Mitchell v. Mitchell

19 S.W. 477, 84 Tex. 303, 1892 Tex. LEXIS 928
CourtTexas Supreme Court
DecidedApril 12, 1892
DocketNo. 3215.
StatusPublished
Cited by15 cases

This text of 19 S.W. 477 (Mitchell v. Mitchell) is published on Counsel Stack Legal Research, covering Texas Supreme Court primary law. Counsel Stack provides free access to over 12 million legal documents including statutes, case law, regulations, and constitutions.

Bluebook
Mitchell v. Mitchell, 19 S.W. 477, 84 Tex. 303, 1892 Tex. LEXIS 928 (Tex. 1892).

Opinion

GARRETT, Presiding Judge,

Section B. — This suit was brought by the appellee Margaret J. Mitchell, as plaintiff, against Elizabeth A. Mitchell and others, for the recovery of certain lots in the city of Galveston.

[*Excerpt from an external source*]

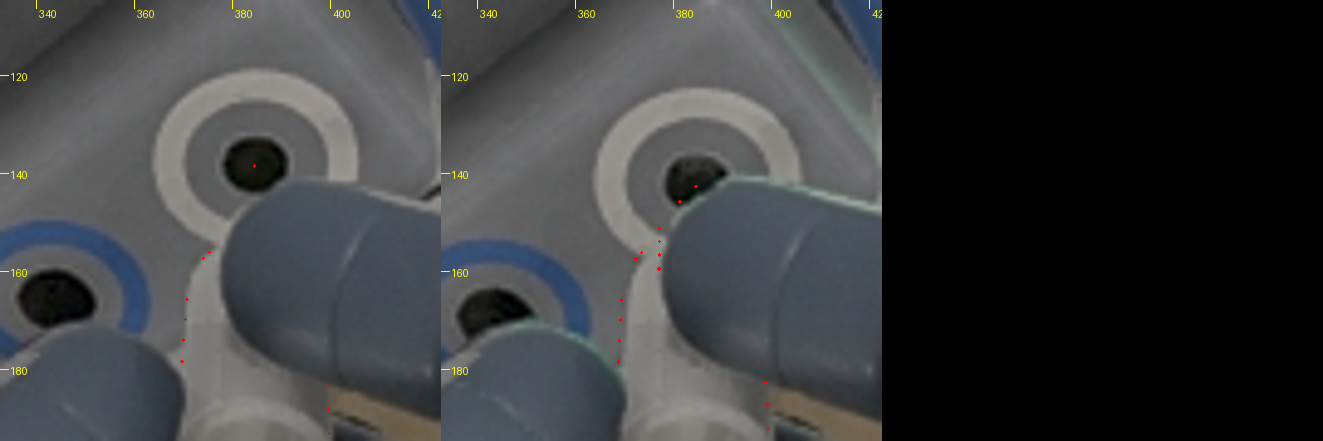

Plaintiff claimed the property in controversy in her separate right; and the defense was, that it belonged to the community estate of the plaintiff and her deceased husband J. S. Mitchell, who left a will devising the same to the plaintiff on condition that she should accept it in lieu of all the rights she would have in his estate by the laws of Minnesota, where he died.

Trial was had, and judgment was rendered in favor of the plaintiff, upon the verdict of a jury that the lots were the separate property of Mrs. Mitchell.

This is the second appeal in this case. The first will be found reported in 80 Texas, 101. Elizabeth A. Mitchell alone has prosecuted this appeal.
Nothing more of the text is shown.